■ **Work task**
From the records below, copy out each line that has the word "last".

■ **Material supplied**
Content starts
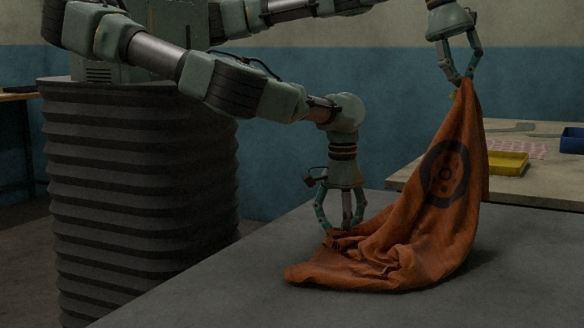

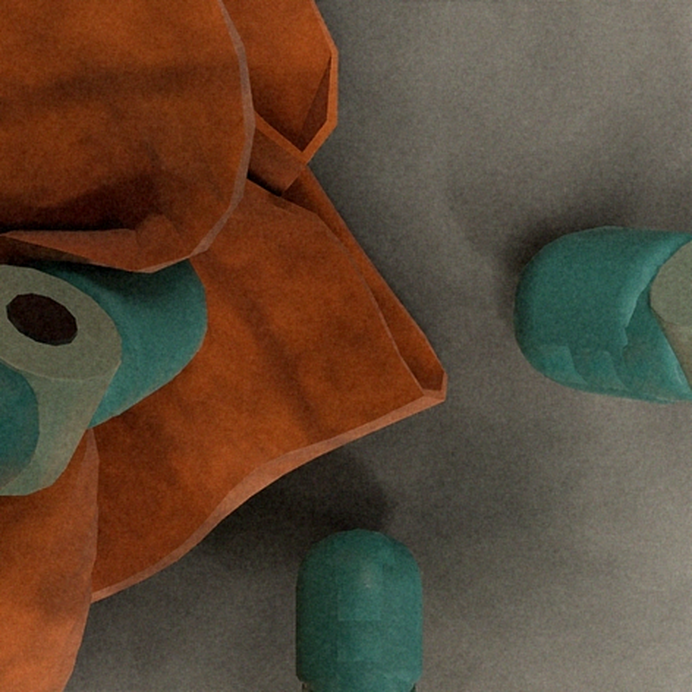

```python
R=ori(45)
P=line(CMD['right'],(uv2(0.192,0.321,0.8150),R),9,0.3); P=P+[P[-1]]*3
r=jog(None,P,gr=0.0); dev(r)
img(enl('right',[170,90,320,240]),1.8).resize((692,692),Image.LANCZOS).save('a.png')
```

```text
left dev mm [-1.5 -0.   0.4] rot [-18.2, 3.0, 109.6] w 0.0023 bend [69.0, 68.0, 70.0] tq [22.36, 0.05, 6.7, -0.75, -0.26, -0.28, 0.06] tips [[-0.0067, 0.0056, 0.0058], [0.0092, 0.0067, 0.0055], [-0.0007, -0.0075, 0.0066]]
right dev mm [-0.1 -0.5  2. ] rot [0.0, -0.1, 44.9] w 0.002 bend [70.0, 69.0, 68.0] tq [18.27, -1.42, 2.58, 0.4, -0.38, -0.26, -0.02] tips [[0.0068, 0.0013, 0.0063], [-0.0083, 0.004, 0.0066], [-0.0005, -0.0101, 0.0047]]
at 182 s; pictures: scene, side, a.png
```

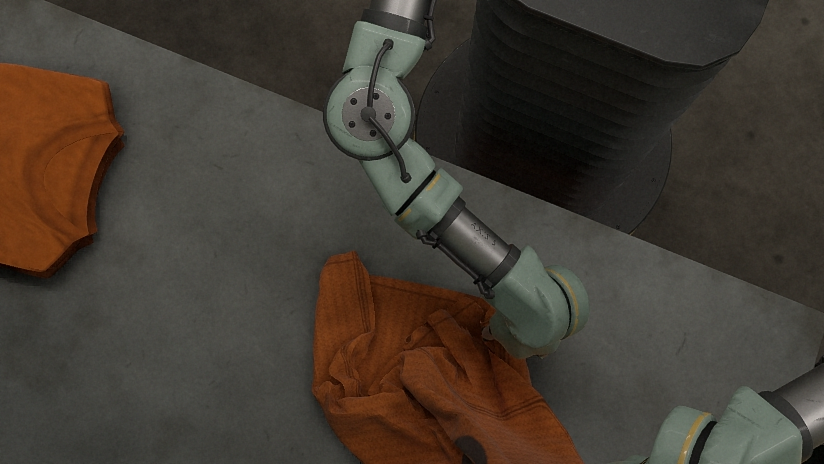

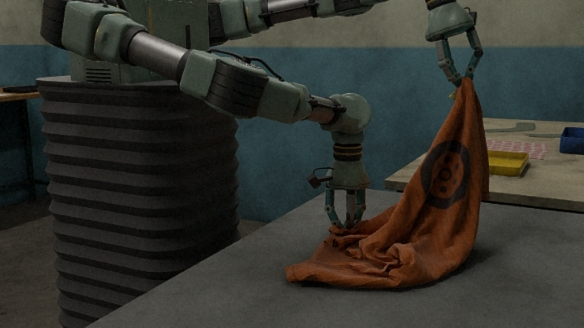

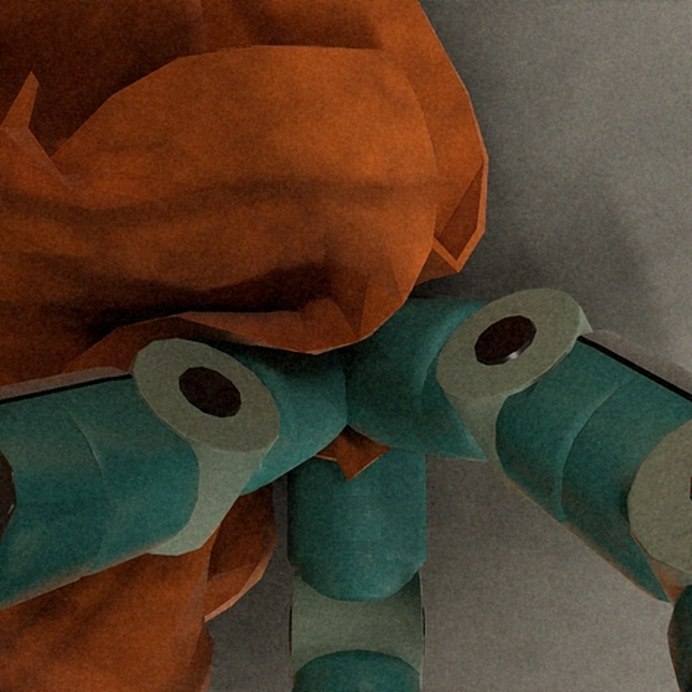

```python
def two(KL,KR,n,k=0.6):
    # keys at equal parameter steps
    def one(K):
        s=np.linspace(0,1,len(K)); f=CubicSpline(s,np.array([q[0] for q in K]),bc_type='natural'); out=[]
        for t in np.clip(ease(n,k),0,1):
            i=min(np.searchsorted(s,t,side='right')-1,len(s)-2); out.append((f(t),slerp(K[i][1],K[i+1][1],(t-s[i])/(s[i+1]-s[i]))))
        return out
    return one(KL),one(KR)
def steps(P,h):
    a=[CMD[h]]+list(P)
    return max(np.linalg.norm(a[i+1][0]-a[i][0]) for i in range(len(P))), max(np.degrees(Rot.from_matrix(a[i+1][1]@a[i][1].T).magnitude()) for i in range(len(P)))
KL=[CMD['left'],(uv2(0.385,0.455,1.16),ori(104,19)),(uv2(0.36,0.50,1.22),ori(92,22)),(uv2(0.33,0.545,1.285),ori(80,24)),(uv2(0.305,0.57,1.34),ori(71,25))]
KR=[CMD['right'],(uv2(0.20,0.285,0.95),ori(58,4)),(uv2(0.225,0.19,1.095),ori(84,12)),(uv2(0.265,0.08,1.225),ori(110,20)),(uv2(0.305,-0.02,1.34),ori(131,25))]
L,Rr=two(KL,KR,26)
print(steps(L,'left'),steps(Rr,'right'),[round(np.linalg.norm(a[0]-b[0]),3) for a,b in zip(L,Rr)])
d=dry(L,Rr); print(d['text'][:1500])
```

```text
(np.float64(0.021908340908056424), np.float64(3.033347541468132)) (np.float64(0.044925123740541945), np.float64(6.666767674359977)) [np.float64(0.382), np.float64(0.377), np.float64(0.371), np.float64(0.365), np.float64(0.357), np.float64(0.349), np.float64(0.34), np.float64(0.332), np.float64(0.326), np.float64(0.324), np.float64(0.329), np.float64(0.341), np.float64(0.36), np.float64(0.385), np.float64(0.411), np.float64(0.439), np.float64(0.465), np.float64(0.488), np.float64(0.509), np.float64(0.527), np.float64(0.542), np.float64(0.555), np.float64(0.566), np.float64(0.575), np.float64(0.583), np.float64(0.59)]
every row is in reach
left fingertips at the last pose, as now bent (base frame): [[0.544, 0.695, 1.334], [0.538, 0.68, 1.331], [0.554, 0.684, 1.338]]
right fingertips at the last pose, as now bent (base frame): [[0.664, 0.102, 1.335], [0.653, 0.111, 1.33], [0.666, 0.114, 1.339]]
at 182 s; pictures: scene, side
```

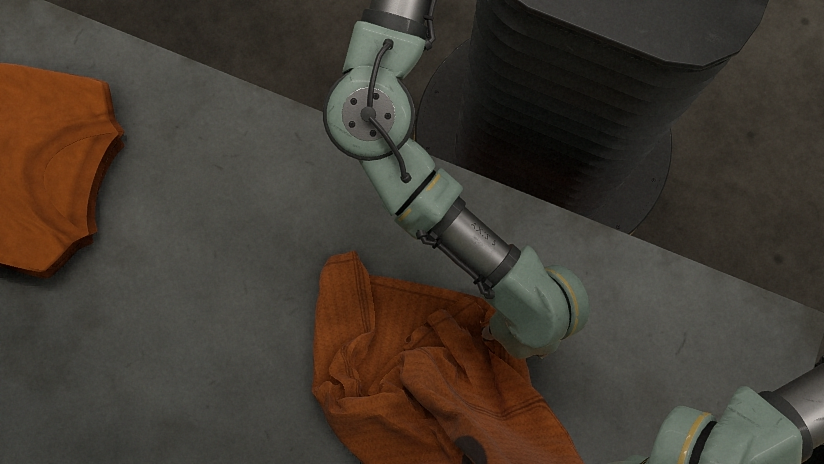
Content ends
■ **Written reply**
left fingertips at the last pose, as now bent (base frame): [[0.544, 0.695, 1.334], [0.538, 0.68, 1.331], [0.554, 0.684, 1.338]]
right fingertips at the last pose, as now bent (base frame): [[0.664, 0.102, 1.335], [0.653, 0.111, 1.33], [0.666, 0.114, 1.339]]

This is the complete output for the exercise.